Insulin resistance – a key characteristic of type 2 diabetes – has been linked with occurrences of breast cancer and poor survival Population studies suggest type 2 diabetes risk begins to increase two years after a breast cancer diagnosis and 10 years after, the risk is 20 percent higher in breast cancer survivors than in same-age women without the disease.

Up until now, these links have never been made out to be clear-cut or definitive, with some studies finding no associations at all. But new research published today in the journal Nature Cell Biology shows how breast cancer may suppress the production of insulin, resulting in type 2 diabetes, and the impairment of blood sugar control promotes tumour growth.

Study author Shizhen Emily Wang, pathology professor at UC San Diego said: “No disease is an island because no cell lives alone. In this study, we describe how breast cancer cells impair the function of pancreatic islets to make them produce less insulin than needed, leading to higher blood glucose levels in breast cancer patients compared to females without cancer.”

Dr Wang said the research was inspired by early work and guidance from Dr Jerrold Olefsky the associate dean for scientific affairs at UC San Diego.

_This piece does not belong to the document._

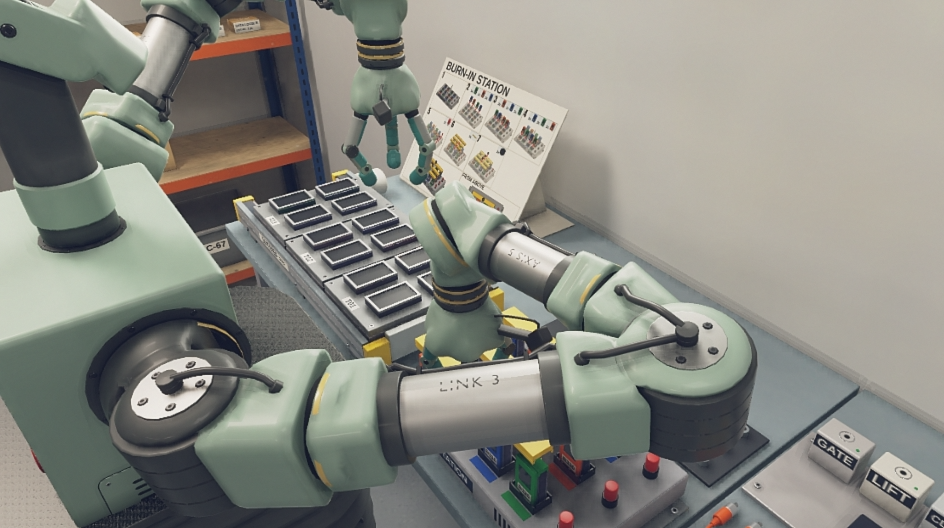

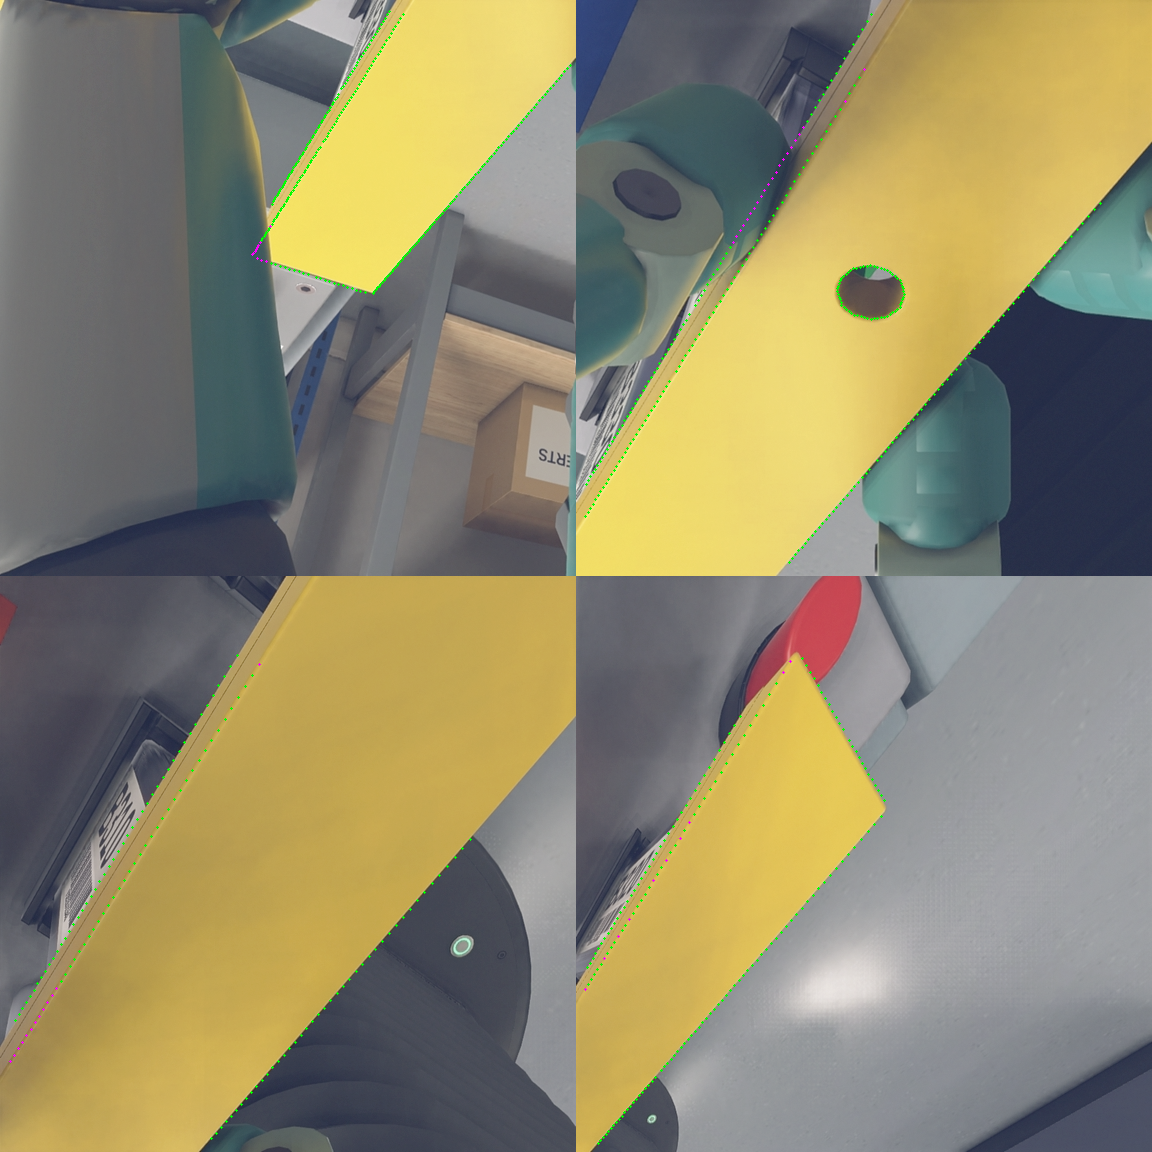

Dr Olefsky is the co-senior author of the study with Wang. According to these scientists, the problem is extracellular vesicles (EV), hollow spheres which are secreted or shed by cells that transport DNA, RNA, proteins, fats and other materials between other cells, like a sort of cellular postal system.

In this case, the cancer cells were found to be secreting micro-RNA-122 into the vesicles. Dr Wang said that when these vesicles reach the pancreas, they sometimes enter the islet cells responsible for insulin production and drop their miR-122 packages, which disrupts the islets’ important ability to maintain a normal glucose level.

She added: “Cancer cells have a sweet tooth. They use more glucose than healthy cells in order to fuel tumour growth and this has been the basis for PET scans in cancer detection. By increasing blood glucose that can be easily used by cancer cells, breast tumours make their own favourite food and, meanwhile, deprive this essential nutrient from normal cells.”

The research was done by using mice and found that slow-releasing insulin pellets or a glucose-lowering drug known as an SGLT2 inhibitor restored normal control of glucose in the presence of a breast tumour, which then suppressed the tumour’s growth. An inhibitor of miR-122, developed by Regulus Therapeutics in San Diego, is currently in clinical trials as a potential treatment for chronic hepatitis C.

It has been found to be effective in restoring normal insulin production and suppressing breast cancer tumour growth in mice. Dr Wang said: “These findings support a greater need for diabetes screening and prevention among breast cancer patients and survivors. These miR-122 inhibitors, which happen to be the first miRNA-based drugs to enter clinical trials, might have a new use in breast cancer therapy.”